Ross had been there and done that. He probably even bought the t-shirt, had the photos, and even the what-the-hell-where-did-that-come-from-how-drunk-was-I tattoo. Eames could not wait to call Goren and see whether he agreed, but then she realized this would not be a good thing. Well, maybe the deer stand thing, he would get a laugh out of that. She and Wheeler would be having a girls night out as soon as she was ready to laugh about their respective partners and their collected effect on the man behind the curtain, she thought as Abrams slunk out of Ross's office and the latter slammed the door and drew the blinds.

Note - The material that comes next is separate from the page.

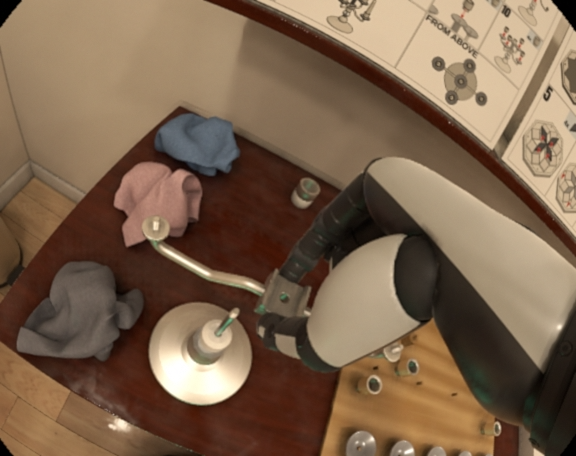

Tell me what you think. I dish out constructive criticism to my students all the time, it is my turn to be on the receiving end.

ciaddict
I love it! Maybe Eames, Wheeler and Ross need to go out for a drink sometime. laugh.gif

Watching the two episodes with Nichols and Eames, I can believe Eames thinking these thoughts. Great!
globetrottersara
I haven't watched the entire season 8 yet, but I really really like your story. I sooo see her thinking those things, lol...
Really nice. Thanks for sharing smile.gif
Outerbankschick
OMG! LOL over here! That was great. And you hit it right on the head with this one:

>>Wally Stephens wasn't Goren's "older, geekier brother," Zach Nichols was.<<

Nicely done!
flashymom
Unsteady, once again, your insights are uncannily spot on! Thanks for taking the time to share this with us. I really enjoyed it. Took me a while to figure out who you were writing about and under what circumstances, but once I did, I went back and re-read, and really enjoyed it!

I'd like to see you write from Wheeler's perspective, and have her comparing Nichols and Logan. That should be a good one!